Keeping us segregated made it easier for the CTA to screw us over in that “special” way. The CTA wouldn’t dare say to riders of mainline buses, “From now on, if you want a ride, you’ll have to call at 5 a.m. the previous morning and try to book it. Maybe you’ll get a ride and maybe you won’t. And if you do get a ride, maybe it will arrive and/or drop you off an hour late.” That would cause a riot.
The first wheelchair-accessible CTA buses hit the streets in 1992. Today, every CTA bus is accessible. When I tell people how ridiculous things were in the 1980s, a lot of them laugh because they think it is such a joke. And when they laugh I feel great satisfaction. Mission accomplished.
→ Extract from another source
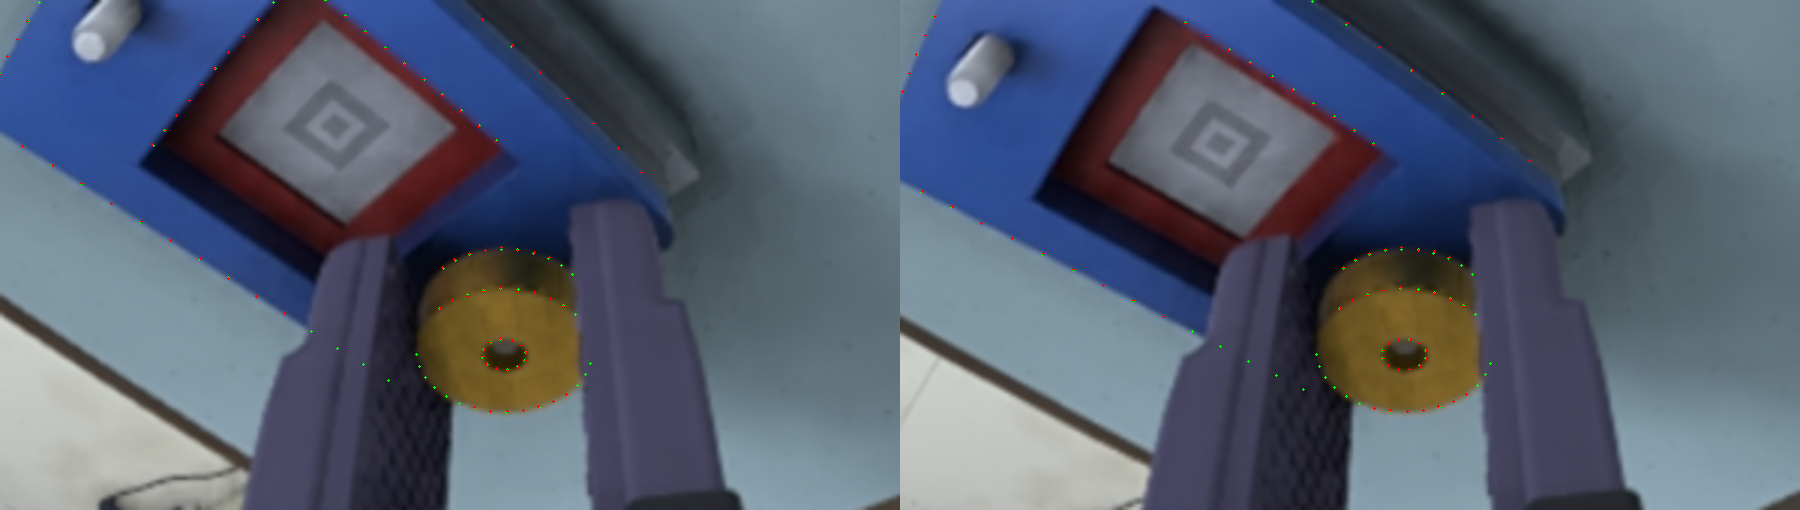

It’s usually not too difficult for me to expose the ridiculousness of my cripple segregation experience. I basically just have to show up to places and be me. And when I talk about the segregation traps I fell into, it sounds like an anachronism. But it isn’t. Today people like me often still become hopelessly trapped in stifling nursing facilities that call themselves “health and rehabilitation” centers, with rosy names like Sunrise Gardens. “Special” treatment still abounds.
I’m glad to be among the lucky ones who managed to break out of the cripple segregation traps, who can now tell the story from the inside. Telling the story is the easy part. Breaking out is the hard part. I still sometimes can’t believe I did it. Thank God for that computer error.